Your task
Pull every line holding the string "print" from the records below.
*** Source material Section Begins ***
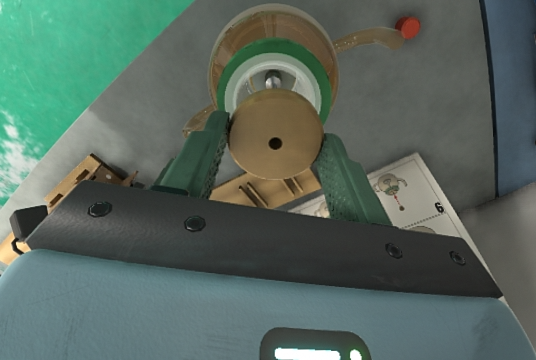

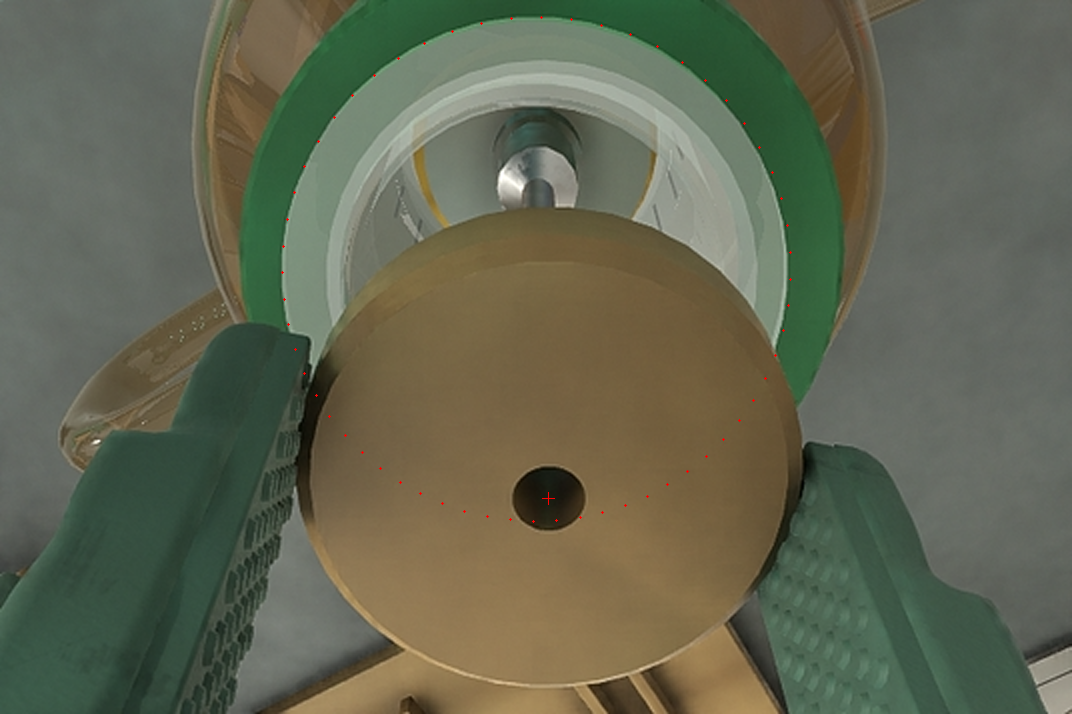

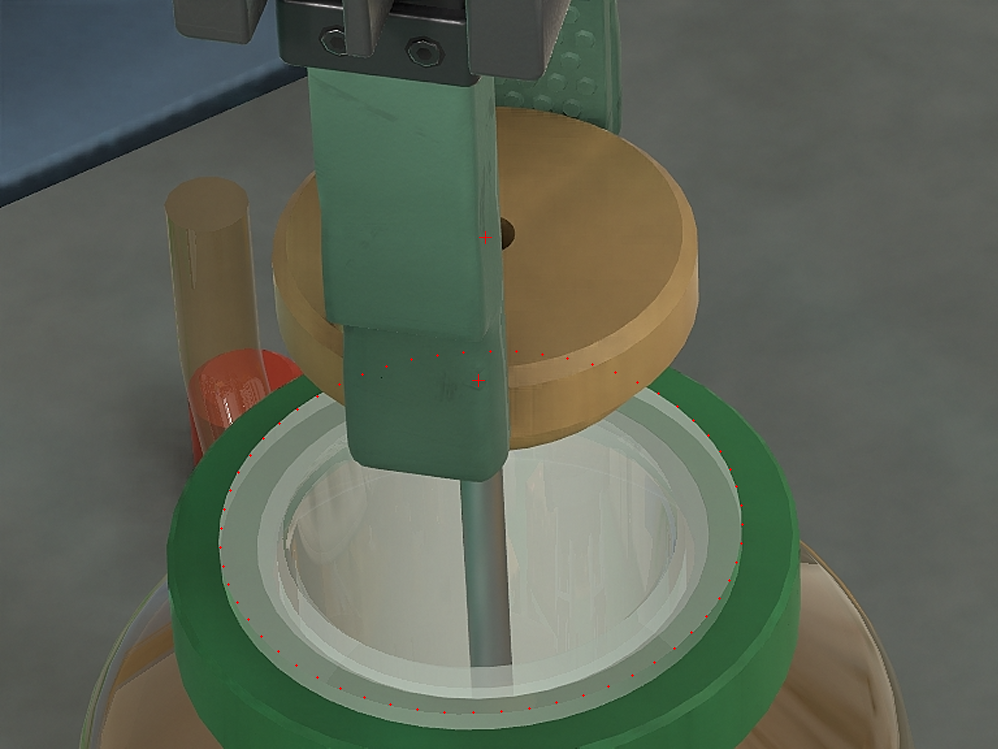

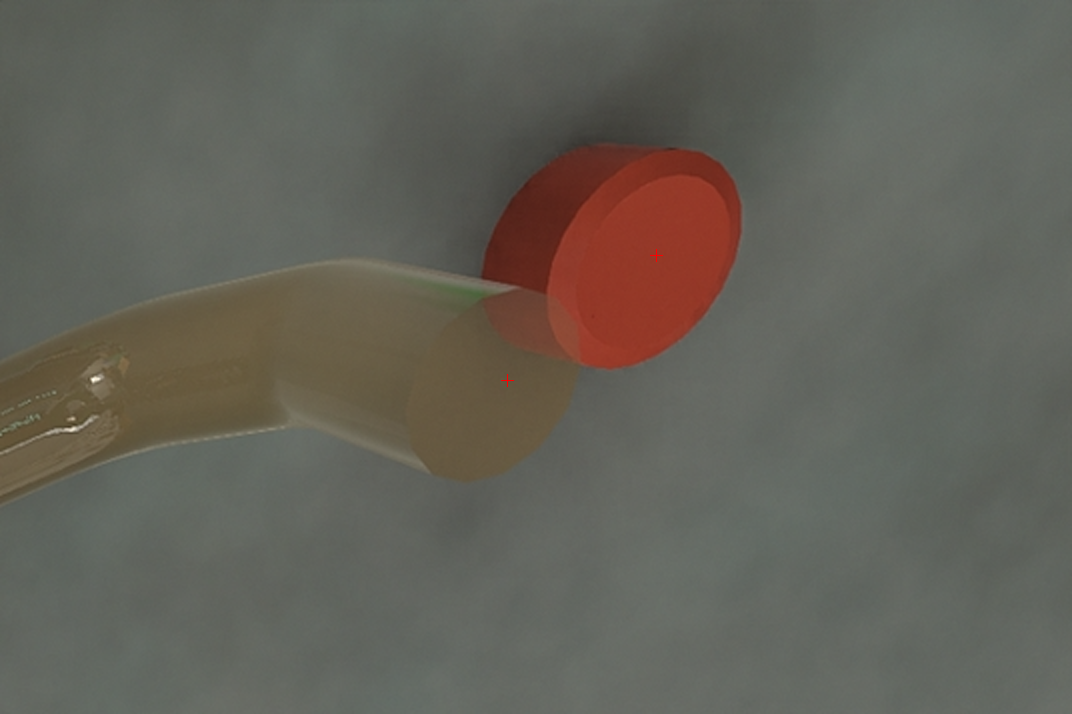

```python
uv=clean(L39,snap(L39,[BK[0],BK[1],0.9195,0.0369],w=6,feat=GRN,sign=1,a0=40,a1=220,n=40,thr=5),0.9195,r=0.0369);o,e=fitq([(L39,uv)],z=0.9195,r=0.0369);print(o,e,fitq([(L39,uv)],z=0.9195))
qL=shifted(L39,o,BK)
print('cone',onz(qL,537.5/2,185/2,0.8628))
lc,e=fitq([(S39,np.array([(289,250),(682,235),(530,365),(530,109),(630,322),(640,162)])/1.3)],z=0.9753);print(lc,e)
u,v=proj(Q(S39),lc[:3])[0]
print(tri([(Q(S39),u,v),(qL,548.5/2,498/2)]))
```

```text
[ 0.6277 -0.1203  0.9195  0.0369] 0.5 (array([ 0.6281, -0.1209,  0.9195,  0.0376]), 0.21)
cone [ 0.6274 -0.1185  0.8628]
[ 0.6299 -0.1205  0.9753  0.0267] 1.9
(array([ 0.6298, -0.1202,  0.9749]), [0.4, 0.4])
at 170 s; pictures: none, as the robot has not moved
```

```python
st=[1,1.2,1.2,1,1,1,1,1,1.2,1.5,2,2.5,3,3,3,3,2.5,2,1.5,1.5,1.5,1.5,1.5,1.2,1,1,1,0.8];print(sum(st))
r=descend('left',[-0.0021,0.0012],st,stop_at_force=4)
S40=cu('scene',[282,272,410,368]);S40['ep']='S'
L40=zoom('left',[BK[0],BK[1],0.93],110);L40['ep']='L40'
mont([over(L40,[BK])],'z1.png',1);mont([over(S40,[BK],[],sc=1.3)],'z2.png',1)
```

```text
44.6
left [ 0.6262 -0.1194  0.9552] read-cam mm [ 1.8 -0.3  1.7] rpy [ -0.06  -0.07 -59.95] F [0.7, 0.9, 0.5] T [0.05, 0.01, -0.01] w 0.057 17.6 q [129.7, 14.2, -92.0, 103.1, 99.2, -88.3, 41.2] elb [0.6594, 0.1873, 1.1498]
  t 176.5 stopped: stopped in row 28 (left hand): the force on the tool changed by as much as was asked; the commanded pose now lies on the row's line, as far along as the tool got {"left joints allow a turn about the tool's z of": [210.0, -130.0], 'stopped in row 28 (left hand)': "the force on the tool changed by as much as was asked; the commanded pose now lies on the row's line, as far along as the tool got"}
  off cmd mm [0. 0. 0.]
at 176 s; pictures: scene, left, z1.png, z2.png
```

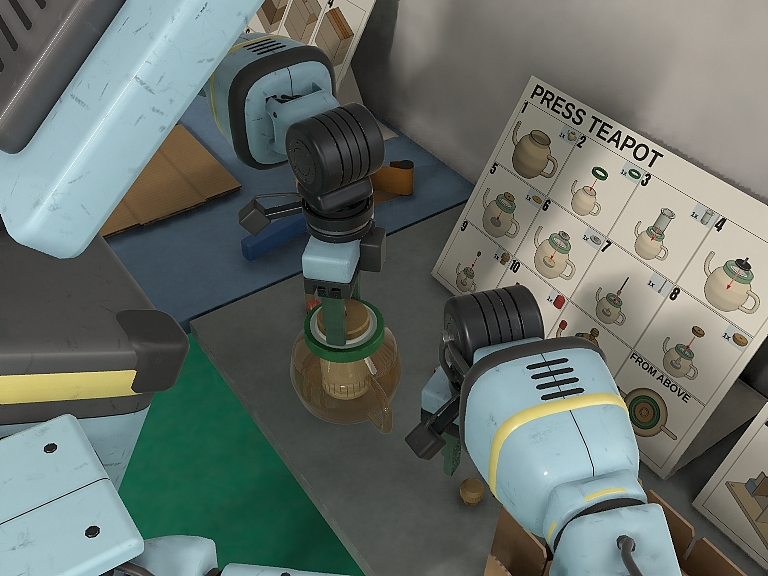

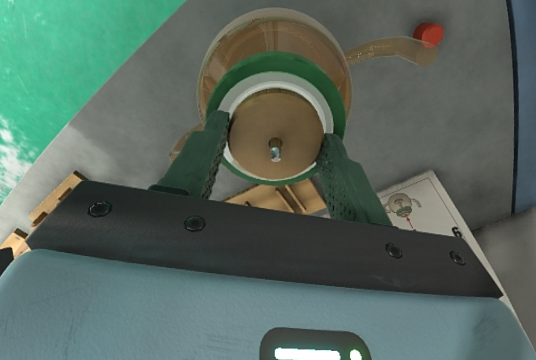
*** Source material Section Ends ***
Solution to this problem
uv=clean(L39,snap(L39,[BK[0],BK[1],0.9195,0.0369],w=6,feat=GRN,sign=1,a0=40,a1=220,n=40,thr=5),0.9195,r=0.0369);o,e=fitq([(L39,uv)],z=0.9195,r=0.0369);print(o,e,fitq([(L39,uv)],z=0.9195))
print('cone',onz(qL,537.5/2,185/2,0.8628))
lc,e=fitq([(S39,np.array([(289,250),(682,235),(530,365),(530,109),(630,322),(640,162)])/1.3)],z=0.9753);print(lc,e)
print(tri([(Q(S39),u,v),(qL,548.5/2,498/2)]))
st=[1,1.2,1.2,1,1,1,1,1,1.2,1.5,2,2.5,3,3,3,3,2.5,2,1.5,1.5,1.5,1.5,1.5,1.2,1,1,1,0.8];print(sum(st))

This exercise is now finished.